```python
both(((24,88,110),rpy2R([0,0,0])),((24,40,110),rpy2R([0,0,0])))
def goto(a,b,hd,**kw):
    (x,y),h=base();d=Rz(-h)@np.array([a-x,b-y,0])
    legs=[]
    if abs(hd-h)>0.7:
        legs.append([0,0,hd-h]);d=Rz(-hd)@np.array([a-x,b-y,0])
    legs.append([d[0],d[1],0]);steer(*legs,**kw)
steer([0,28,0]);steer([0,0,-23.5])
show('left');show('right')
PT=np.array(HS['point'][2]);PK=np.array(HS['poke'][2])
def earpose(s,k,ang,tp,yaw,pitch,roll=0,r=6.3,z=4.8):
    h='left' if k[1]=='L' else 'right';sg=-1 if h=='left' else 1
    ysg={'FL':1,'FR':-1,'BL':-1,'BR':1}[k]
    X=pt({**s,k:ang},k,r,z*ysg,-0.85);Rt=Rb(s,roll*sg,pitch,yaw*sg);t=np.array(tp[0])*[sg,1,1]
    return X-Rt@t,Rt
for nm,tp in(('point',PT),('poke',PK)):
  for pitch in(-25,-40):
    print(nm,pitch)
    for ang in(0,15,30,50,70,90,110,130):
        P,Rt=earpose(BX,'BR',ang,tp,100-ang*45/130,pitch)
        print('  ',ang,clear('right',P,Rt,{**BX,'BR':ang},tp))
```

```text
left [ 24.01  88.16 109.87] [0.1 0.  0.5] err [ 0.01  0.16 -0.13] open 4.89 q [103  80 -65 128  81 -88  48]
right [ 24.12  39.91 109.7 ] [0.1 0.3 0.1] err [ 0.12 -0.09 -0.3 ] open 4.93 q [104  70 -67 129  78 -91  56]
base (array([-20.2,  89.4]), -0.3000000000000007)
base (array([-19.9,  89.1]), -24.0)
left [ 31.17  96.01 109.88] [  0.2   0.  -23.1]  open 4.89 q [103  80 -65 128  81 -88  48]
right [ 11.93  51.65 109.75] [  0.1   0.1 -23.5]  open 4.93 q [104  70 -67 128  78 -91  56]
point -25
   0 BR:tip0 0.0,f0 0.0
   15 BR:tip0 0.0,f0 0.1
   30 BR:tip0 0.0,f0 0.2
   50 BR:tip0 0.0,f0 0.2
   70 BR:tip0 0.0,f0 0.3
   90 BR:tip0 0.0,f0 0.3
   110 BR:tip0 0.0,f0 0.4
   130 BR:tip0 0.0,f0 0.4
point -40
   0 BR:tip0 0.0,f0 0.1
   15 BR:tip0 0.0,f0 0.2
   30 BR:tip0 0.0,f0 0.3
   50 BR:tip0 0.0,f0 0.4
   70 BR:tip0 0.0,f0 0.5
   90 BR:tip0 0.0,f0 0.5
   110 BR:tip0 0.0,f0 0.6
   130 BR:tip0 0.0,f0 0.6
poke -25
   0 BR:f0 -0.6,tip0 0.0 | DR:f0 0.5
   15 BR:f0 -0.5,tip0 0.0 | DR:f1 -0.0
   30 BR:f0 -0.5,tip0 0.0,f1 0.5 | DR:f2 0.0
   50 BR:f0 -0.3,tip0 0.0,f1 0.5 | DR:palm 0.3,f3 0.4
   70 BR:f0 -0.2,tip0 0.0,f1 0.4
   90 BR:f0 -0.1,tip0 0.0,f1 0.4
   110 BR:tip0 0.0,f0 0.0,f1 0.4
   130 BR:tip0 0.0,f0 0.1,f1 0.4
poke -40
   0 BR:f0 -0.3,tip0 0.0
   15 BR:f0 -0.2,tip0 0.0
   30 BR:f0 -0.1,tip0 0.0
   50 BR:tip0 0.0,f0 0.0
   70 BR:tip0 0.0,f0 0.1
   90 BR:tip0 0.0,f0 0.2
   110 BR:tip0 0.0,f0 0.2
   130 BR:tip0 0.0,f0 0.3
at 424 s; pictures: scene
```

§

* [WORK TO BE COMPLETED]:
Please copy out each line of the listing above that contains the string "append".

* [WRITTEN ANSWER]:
        legs.append([0,0,hd-h]);d=Rz(-hd)@np.array([a-x,b-y,0])
    legs.append([d[0],d[1],0]);steer(*legs,**kw)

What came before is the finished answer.